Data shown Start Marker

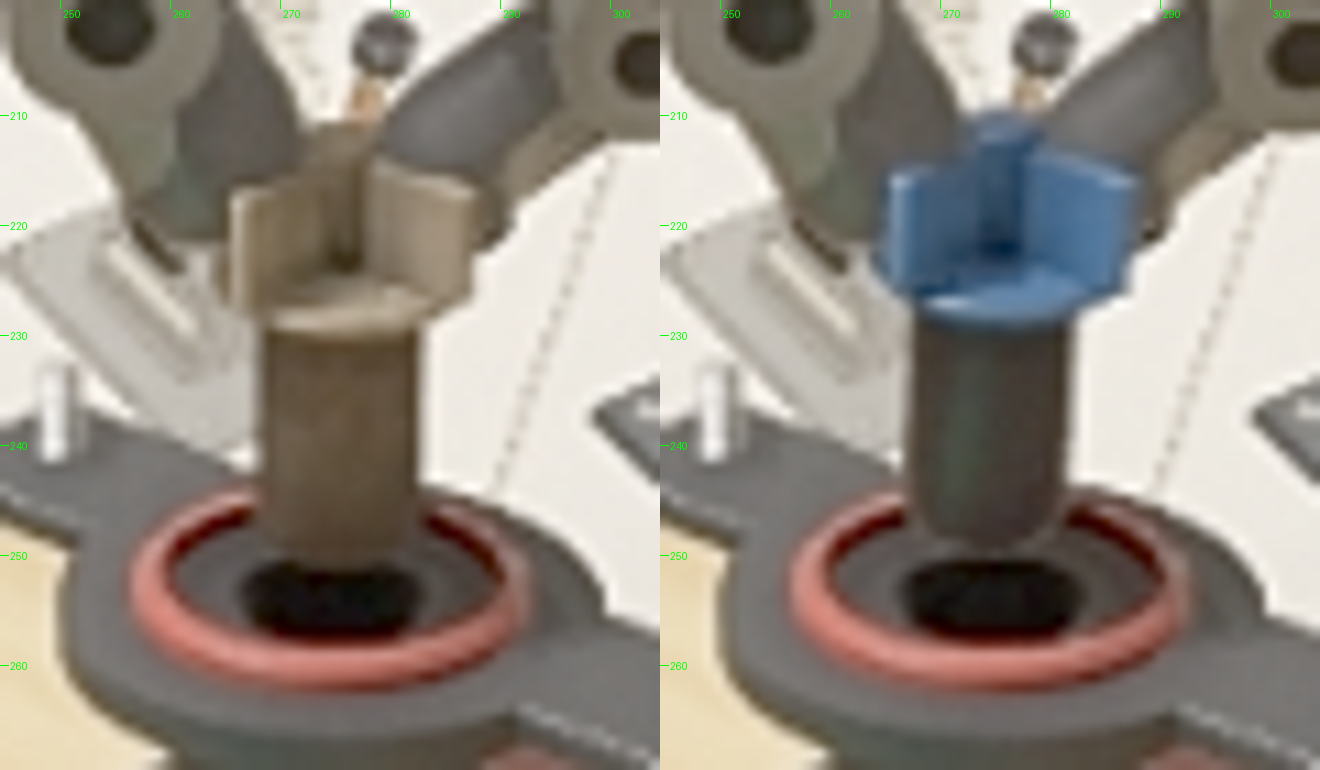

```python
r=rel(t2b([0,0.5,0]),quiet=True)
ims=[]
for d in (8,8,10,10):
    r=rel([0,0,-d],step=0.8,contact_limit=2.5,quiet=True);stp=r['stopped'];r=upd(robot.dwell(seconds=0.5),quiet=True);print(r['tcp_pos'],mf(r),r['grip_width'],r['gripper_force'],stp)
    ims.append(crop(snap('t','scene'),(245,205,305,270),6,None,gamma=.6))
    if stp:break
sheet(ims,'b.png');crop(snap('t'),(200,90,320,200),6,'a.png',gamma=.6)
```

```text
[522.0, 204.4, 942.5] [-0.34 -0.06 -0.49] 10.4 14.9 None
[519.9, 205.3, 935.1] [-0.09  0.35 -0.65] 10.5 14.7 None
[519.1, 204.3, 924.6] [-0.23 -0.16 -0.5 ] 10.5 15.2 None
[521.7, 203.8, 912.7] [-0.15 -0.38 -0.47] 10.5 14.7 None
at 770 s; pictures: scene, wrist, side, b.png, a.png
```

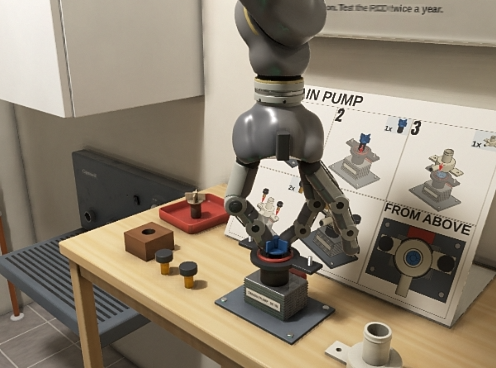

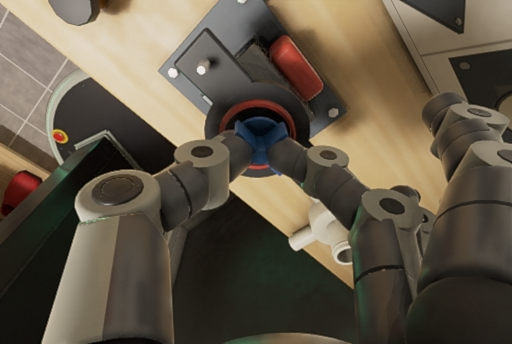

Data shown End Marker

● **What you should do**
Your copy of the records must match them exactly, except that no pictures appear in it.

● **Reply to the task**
```python
r=rel(t2b([0,0.5,0]),quiet=True)
ims=[]
for d in (8,8,10,10):
    r=rel([0,0,-d],step=0.8,contact_limit=2.5,quiet=True);stp=r['stopped'];r=upd(robot.dwell(seconds=0.5),quiet=True);print(r['tcp_pos'],mf(r),r['grip_width'],r['gripper_force'],stp)
    ims.append(crop(snap('t','scene'),(245,205,305,270),6,None,gamma=.6))
    if stp:break
sheet(ims,'b.png');crop(snap('t'),(200,90,320,200),6,'a.png',gamma=.6)
```

```text
[522.0, 204.4, 942.5] [-0.34 -0.06 -0.49] 10.4 14.9 None
[519.9, 205.3, 935.1] [-0.09  0.35 -0.65] 10.5 14.7 None
[519.1, 204.3, 924.6] [-0.23 -0.16 -0.5 ] 10.5 15.2 None
[521.7, 203.8, 912.7] [-0.15 -0.38 -0.47] 10.5 14.7 None
at 770 s; pictures: scene, wrist, side, b.png, a.png
```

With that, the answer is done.